Induction of Differentiation in Normal Human Keratinocytes by Adenovirus-Mediated Introduction of the η and δ Isoforms of Protein Kinase C

Protein kinase C (PKC) plays a crucial role(s) in regulation of growth and differentiation of cells. In the present study, we examined possible roles of the α, δ, η, and ζ isoforms of PKC in squamous differentiation by overexpressing these genes in normal human keratinocytes. Because of the difficulty of introducing foreign genes into keratinocytes, we used an adenovirus vector system, Ax, which allows expression of these genes at a high level in almost all the cells infected for at least 72 h.
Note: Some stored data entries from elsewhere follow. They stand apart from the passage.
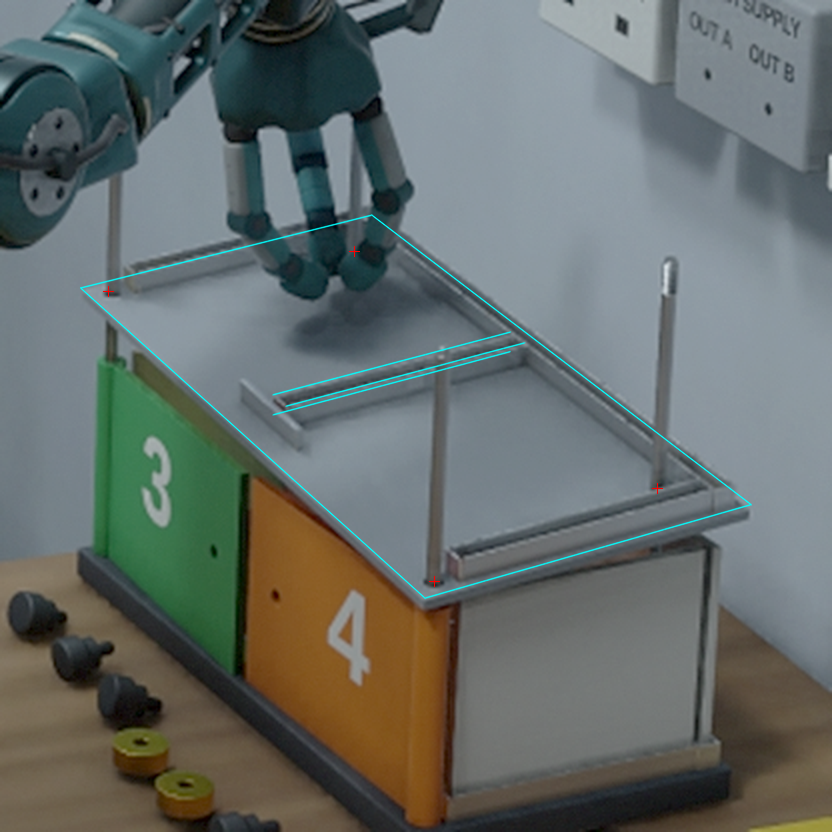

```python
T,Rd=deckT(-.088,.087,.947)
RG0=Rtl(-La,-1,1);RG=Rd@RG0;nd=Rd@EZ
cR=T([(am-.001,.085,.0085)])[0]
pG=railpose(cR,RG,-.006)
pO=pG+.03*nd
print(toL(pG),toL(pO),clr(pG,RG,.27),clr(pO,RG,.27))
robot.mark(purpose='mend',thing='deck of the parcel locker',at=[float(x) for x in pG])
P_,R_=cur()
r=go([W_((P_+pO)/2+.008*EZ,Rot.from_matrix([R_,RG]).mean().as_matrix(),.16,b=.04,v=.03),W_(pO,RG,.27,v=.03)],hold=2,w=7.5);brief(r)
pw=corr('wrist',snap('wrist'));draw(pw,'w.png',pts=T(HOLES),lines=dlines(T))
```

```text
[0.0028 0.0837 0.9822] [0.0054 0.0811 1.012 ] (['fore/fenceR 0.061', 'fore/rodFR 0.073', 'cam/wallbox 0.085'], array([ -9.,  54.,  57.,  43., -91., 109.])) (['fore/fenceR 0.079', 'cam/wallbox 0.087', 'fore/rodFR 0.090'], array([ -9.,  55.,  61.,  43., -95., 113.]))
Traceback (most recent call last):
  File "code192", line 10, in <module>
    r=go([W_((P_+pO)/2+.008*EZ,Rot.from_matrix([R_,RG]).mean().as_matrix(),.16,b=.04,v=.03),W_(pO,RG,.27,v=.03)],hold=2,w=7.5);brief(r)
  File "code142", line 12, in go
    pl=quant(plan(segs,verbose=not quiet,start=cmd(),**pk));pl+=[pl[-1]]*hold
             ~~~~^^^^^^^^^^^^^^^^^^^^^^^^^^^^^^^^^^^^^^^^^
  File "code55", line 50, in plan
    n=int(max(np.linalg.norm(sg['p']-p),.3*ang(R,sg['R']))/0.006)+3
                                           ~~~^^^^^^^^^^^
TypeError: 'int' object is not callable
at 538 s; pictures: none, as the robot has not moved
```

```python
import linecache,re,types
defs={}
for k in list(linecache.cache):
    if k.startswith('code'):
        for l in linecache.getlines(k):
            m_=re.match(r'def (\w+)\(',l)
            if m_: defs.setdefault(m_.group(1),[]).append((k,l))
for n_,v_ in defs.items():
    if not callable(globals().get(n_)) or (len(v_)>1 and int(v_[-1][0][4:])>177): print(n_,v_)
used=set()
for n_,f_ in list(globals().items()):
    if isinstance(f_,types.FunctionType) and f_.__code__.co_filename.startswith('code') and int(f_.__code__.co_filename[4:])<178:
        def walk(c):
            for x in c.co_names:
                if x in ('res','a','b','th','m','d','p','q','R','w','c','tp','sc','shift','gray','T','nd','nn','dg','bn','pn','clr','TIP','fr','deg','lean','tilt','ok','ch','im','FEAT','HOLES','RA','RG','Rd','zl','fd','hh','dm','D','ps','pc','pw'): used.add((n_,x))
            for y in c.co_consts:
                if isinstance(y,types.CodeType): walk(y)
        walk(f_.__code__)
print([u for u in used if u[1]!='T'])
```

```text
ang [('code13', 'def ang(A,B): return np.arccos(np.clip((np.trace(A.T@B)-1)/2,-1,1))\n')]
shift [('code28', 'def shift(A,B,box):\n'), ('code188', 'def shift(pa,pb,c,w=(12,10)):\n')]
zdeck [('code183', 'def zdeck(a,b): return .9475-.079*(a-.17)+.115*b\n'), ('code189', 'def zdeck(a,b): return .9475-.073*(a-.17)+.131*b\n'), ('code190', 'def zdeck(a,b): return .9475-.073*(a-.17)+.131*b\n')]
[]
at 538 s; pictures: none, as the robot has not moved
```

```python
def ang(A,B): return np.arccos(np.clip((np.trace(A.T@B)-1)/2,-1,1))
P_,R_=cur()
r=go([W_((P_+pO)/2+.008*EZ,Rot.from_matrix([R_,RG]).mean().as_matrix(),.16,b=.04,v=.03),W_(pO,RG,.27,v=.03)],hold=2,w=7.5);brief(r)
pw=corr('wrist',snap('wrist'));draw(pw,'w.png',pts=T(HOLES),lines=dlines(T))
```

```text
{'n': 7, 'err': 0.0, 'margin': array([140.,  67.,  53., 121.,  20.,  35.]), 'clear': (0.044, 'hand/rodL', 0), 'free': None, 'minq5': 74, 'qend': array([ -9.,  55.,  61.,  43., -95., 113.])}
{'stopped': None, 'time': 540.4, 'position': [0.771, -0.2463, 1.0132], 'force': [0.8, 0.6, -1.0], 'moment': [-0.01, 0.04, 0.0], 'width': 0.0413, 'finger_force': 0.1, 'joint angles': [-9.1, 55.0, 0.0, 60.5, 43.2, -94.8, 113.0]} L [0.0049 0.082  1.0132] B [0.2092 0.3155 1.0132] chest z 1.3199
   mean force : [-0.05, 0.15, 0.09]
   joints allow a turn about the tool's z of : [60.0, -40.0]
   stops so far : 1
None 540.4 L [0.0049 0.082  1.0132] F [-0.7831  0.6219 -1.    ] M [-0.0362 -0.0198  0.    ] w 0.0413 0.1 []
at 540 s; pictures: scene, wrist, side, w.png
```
Increased kinase activity was demonstrated in the cells overexpressing the α, δ, and η isoforms. Overexpression of the η isoform inhibited the growth of keratinocytes of humans and mice in a dose (multiplicity of infection [MOI])-dependent manner, leading to G₁ arrest. The η-overexpressing cells became enlarged and flattened, showing squamous cell phenotypes. Expression and activity of transglutaminase 1, a key enzyme of squamous cell differentiation, were induced in the η-overexpressing cells in dose (MOI)- and time-dependent manners. The inhibition of growth and the induction of transglutaminase 1 activity were found only in the cells that express the η isoform endogenously, i.e., in human and mouse keratinocytes but not in human and mouse fibroblasts or COS1 cells. A dominant-negative η isoform counteracted the induction of transglutaminase 1 by differentiation inducers such as a phorbol ester, 1α,25-dihydroxyvitamin D₃, and a high concentration of Ca²⁺. Among the isoforms examined, the δ isoform also inhibited the growth of keratinocytes and induced transglutaminase 1, but the α and ζ isoforms did not. These findings indicate that the η and δ isoforms of PKC are involved crucially in squamous cell differentiation.